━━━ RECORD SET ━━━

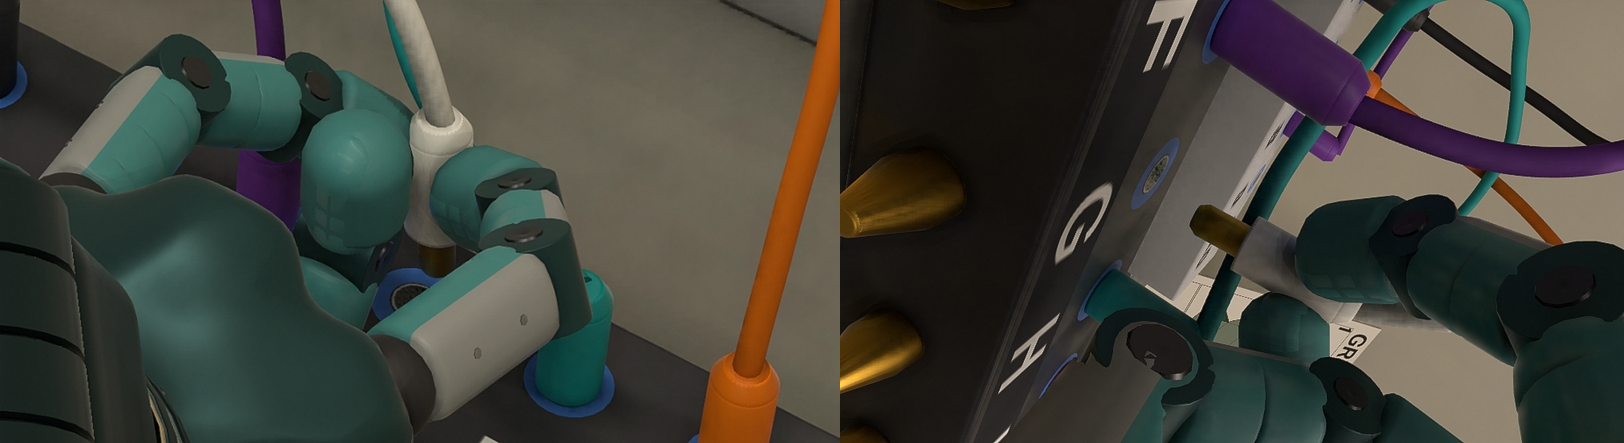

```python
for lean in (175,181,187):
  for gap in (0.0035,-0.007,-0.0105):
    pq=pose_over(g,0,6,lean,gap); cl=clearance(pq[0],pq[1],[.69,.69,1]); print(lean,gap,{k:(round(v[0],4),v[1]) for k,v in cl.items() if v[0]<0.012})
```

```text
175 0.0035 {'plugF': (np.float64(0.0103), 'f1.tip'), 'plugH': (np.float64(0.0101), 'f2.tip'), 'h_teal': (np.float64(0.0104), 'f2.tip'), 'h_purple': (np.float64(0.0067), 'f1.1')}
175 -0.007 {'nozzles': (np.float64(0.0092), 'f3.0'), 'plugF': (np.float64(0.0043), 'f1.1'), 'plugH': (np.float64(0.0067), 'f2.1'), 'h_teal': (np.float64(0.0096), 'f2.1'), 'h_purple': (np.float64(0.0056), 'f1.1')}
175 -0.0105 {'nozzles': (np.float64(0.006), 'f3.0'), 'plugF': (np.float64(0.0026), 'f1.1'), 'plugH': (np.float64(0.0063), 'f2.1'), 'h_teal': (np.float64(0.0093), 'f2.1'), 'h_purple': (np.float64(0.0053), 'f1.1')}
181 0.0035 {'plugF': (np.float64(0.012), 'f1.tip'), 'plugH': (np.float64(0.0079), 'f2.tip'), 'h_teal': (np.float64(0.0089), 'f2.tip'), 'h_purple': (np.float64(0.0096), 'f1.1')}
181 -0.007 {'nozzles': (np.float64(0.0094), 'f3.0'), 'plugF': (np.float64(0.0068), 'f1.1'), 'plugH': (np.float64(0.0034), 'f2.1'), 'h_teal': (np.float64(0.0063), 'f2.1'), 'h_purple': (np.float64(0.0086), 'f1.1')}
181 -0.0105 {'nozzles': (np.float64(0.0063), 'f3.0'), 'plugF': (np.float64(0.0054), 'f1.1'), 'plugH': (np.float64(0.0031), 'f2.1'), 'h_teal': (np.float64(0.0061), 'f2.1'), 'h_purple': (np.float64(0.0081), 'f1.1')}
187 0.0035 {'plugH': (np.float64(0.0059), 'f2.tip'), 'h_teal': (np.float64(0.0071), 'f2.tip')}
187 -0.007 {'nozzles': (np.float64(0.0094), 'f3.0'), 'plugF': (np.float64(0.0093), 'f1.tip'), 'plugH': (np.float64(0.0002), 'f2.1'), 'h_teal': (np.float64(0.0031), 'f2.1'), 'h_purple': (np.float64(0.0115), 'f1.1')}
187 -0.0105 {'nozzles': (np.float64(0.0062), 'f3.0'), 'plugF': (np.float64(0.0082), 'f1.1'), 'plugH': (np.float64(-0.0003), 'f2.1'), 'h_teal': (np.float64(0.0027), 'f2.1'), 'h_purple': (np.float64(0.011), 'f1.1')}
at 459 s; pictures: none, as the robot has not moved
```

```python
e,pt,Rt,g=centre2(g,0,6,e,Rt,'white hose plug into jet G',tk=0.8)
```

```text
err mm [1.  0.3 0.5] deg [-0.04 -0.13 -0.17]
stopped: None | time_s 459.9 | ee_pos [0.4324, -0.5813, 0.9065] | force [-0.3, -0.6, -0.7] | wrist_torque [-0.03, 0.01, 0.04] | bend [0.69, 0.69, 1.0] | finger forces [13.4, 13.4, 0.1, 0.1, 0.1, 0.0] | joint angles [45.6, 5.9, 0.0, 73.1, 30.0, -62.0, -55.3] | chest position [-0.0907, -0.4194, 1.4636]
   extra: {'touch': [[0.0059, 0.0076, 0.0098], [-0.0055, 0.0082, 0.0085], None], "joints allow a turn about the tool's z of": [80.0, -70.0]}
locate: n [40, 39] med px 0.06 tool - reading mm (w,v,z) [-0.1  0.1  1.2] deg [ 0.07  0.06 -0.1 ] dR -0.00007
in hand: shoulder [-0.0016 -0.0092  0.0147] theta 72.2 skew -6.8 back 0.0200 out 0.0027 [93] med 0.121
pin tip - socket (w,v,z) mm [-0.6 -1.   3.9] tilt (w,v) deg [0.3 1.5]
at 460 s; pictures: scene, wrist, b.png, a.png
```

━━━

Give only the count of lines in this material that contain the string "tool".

2